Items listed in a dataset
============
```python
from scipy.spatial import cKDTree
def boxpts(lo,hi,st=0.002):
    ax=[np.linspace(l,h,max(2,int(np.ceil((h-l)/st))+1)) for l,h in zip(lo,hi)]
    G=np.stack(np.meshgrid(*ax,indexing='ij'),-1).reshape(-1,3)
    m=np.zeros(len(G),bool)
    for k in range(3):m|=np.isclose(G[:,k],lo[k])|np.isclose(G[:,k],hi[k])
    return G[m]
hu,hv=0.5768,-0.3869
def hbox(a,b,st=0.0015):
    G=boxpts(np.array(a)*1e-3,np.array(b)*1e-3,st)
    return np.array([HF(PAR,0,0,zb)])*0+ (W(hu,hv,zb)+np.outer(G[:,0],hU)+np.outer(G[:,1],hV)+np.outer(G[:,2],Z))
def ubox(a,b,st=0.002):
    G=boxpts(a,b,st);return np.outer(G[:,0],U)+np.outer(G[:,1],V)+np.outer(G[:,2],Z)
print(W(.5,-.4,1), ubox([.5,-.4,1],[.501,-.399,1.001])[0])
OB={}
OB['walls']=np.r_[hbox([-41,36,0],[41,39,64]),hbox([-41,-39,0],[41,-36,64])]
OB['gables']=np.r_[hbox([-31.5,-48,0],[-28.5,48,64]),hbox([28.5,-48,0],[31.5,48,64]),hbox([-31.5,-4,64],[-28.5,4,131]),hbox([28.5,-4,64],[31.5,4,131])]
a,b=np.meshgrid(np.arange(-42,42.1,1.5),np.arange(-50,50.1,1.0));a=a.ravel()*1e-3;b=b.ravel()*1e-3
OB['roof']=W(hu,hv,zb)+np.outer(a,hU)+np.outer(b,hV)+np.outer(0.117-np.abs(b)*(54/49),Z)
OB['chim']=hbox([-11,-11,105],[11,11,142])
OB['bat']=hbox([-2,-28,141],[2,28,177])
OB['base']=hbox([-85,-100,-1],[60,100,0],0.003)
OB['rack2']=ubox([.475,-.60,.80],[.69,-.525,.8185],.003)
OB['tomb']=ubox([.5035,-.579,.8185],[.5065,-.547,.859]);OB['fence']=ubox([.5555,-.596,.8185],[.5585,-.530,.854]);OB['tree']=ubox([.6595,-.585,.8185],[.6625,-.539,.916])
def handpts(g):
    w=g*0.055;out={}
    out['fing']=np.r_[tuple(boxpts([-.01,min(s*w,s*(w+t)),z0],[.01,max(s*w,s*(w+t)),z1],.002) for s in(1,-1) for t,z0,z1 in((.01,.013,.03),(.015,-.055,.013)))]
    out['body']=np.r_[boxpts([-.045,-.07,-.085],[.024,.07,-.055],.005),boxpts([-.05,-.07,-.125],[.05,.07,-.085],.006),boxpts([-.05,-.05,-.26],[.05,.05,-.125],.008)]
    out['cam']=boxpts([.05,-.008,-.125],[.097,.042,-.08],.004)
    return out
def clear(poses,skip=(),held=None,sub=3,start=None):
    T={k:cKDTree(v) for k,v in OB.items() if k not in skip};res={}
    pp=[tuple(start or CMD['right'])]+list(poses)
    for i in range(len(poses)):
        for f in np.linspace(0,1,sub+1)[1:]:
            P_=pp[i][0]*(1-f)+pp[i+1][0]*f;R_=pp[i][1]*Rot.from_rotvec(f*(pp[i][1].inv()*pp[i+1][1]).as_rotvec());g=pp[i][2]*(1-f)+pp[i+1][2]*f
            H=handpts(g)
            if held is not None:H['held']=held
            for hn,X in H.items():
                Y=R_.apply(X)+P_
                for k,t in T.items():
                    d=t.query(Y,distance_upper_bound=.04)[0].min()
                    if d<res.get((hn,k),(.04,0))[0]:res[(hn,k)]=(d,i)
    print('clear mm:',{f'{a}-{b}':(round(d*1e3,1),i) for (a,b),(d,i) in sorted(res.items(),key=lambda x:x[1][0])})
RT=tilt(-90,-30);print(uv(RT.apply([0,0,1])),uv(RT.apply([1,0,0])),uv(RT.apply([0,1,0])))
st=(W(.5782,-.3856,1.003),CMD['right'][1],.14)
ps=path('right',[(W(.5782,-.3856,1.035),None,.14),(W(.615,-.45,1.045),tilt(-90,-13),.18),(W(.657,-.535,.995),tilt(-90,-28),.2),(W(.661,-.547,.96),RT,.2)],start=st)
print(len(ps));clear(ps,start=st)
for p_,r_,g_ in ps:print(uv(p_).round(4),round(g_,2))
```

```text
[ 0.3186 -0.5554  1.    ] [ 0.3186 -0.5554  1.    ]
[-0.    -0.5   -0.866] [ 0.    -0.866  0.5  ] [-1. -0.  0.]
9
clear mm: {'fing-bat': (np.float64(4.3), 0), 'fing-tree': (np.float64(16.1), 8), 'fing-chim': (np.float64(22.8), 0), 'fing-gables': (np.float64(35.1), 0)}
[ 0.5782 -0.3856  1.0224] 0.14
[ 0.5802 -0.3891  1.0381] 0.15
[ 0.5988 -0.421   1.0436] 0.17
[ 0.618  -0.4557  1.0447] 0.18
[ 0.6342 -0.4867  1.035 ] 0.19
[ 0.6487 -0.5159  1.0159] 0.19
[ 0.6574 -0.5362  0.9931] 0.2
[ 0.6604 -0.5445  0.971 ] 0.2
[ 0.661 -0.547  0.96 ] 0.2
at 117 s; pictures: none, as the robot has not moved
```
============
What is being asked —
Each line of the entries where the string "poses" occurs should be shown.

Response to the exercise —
def clear(poses,skip=(),held=None,sub=3,start=None):
    pp=[tuple(start or CMD['right'])]+list(poses)
    for i in range(len(poses)):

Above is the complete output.